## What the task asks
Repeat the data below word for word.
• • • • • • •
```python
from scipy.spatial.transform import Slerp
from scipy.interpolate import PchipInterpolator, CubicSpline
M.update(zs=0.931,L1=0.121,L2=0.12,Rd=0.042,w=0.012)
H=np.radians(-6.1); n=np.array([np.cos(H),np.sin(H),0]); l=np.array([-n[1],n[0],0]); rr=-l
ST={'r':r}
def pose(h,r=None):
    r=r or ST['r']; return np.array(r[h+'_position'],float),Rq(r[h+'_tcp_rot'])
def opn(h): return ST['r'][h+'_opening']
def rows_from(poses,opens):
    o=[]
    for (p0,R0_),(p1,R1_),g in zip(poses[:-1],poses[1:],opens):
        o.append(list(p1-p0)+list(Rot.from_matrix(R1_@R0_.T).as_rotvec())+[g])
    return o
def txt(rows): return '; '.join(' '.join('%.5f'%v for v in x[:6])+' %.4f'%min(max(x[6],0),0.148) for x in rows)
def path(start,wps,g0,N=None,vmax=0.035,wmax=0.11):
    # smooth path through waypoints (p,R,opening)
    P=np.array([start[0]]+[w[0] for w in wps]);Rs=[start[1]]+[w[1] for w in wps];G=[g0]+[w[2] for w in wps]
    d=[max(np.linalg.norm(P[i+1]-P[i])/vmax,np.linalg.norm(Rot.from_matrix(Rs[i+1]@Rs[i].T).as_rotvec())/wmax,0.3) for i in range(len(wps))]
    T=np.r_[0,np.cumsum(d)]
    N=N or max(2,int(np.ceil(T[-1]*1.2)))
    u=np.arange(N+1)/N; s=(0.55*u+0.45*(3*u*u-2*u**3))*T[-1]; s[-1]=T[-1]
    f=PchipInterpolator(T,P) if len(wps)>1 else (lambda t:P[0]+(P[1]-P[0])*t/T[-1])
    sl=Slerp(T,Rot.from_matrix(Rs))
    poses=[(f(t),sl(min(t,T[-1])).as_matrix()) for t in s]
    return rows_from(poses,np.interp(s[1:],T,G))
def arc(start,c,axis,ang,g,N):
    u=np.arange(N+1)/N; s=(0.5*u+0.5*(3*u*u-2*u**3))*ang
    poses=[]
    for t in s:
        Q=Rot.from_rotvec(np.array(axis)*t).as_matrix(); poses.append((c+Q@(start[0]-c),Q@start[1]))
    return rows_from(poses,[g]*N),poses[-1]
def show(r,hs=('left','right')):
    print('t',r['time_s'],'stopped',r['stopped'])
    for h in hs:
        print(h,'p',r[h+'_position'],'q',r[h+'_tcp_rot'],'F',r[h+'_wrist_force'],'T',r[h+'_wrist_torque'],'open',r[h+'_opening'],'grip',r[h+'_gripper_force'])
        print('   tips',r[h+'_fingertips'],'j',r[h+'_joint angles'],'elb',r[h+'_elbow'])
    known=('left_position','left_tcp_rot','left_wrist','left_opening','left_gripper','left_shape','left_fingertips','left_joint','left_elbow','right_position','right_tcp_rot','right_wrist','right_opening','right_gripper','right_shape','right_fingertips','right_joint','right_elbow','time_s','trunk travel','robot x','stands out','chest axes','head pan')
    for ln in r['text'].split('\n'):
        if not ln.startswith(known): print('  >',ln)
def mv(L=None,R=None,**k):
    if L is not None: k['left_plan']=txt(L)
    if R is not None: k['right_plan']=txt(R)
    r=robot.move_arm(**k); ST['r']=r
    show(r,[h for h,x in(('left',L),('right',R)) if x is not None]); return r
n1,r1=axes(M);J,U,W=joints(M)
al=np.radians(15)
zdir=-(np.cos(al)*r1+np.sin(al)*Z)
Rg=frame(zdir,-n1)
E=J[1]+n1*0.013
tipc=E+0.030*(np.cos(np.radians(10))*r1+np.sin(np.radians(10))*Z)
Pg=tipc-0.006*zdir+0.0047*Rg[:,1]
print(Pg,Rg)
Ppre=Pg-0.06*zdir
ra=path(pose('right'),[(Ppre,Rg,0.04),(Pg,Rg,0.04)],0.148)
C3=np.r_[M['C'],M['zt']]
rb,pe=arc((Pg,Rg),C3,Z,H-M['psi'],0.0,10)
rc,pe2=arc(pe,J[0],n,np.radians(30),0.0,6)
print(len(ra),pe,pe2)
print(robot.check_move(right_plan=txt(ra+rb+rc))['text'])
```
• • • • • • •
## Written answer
```python
from scipy.spatial.transform import Slerp
from scipy.interpolate import PchipInterpolator, CubicSpline
M.update(zs=0.931,L1=0.121,L2=0.12,Rd=0.042,w=0.012)
H=np.radians(-6.1); n=np.array([np.cos(H),np.sin(H),0]); l=np.array([-n[1],n[0],0]); rr=-l
ST={'r':r}
def pose(h,r=None):
    r=r or ST['r']; return np.array(r[h+'_position'],float),Rq(r[h+'_tcp_rot'])
def opn(h): return ST['r'][h+'_opening']
def rows_from(poses,opens):
    o=[]
    for (p0,R0_),(p1,R1_),g in zip(poses[:-1],poses[1:],opens):
        o.append(list(p1-p0)+list(Rot.from_matrix(R1_@R0_.T).as_rotvec())+[g])
    return o
def txt(rows): return '; '.join(' '.join('%.5f'%v for v in x[:6])+' %.4f'%min(max(x[6],0),0.148) for x in rows)
def path(start,wps,g0,N=None,vmax=0.035,wmax=0.11):
    # smooth path through waypoints (p,R,opening)
    P=np.array([start[0]]+[w[0] for w in wps]);Rs=[start[1]]+[w[1] for w in wps];G=[g0]+[w[2] for w in wps]
    d=[max(np.linalg.norm(P[i+1]-P[i])/vmax,np.linalg.norm(Rot.from_matrix(Rs[i+1]@Rs[i].T).as_rotvec())/wmax,0.3) for i in range(len(wps))]
    T=np.r_[0,np.cumsum(d)]
    N=N or max(2,int(np.ceil(T[-1]*1.2)))
    u=np.arange(N+1)/N; s=(0.55*u+0.45*(3*u*u-2*u**3))*T[-1]; s[-1]=T[-1]
    f=PchipInterpolator(T,P) if len(wps)>1 else (lambda t:P[0]+(P[1]-P[0])*t/T[-1])
    sl=Slerp(T,Rot.from_matrix(Rs))
    poses=[(f(t),sl(min(t,T[-1])).as_matrix()) for t in s]
    return rows_from(poses,np.interp(s[1:],T,G))
def arc(start,c,axis,ang,g,N):
    u=np.arange(N+1)/N; s=(0.5*u+0.5*(3*u*u-2*u**3))*ang
    poses=[]
    for t in s:
        Q=Rot.from_rotvec(np.array(axis)*t).as_matrix(); poses.append((c+Q@(start[0]-c),Q@start[1]))
    return rows_from(poses,[g]*N),poses[-1]
def show(r,hs=('left','right')):
    print('t',r['time_s'],'stopped',r['stopped'])
    for h in hs:
        print(h,'p',r[h+'_position'],'q',r[h+'_tcp_rot'],'F',r[h+'_wrist_force'],'T',r[h+'_wrist_torque'],'open',r[h+'_opening'],'grip',r[h+'_gripper_force'])
        print('   tips',r[h+'_fingertips'],'j',r[h+'_joint angles'],'elb',r[h+'_elbow'])
    known=('left_position','left_tcp_rot','left_wrist','left_opening','left_gripper','left_shape','left_fingertips','left_joint','left_elbow','right_position','right_tcp_rot','right_wrist','right_opening','right_gripper','right_shape','right_fingertips','right_joint','right_elbow','time_s','trunk travel','robot x','stands out','chest axes','head pan')
    for ln in r['text'].split('\n'):
        if not ln.startswith(known): print('  >',ln)
def mv(L=None,R=None,**k):
    if L is not None: k['left_plan']=txt(L)
    if R is not None: k['right_plan']=txt(R)
    r=robot.move_arm(**k); ST['r']=r
    show(r,[h for h,x in(('left',L),('right',R)) if x is not None]); return r
n1,r1=axes(M);J,U,W=joints(M)
al=np.radians(15)
zdir=-(np.cos(al)*r1+np.sin(al)*Z)
Rg=frame(zdir,-n1)
E=J[1]+n1*0.013
tipc=E+0.030*(np.cos(np.radians(10))*r1+np.sin(np.radians(10))*Z)
Pg=tipc-0.006*zdir+0.0047*Rg[:,1]
print(Pg,Rg)
Ppre=Pg-0.06*zdir
ra=path(pose('right'),[(Ppre,Rg,0.04),(Pg,Rg,0.04)],0.148)
C3=np.r_[M['C'],M['zt']]
rb,pe=arc((Pg,Rg),C3,Z,H-M['psi'],0.0,10)
rc,pe2=arc(pe,J[0],n,np.radians(30),0.0,6)
print(len(ra),pe,pe2)
print(robot.check_move(right_plan=txt(ra+rb+rc))['text'])
```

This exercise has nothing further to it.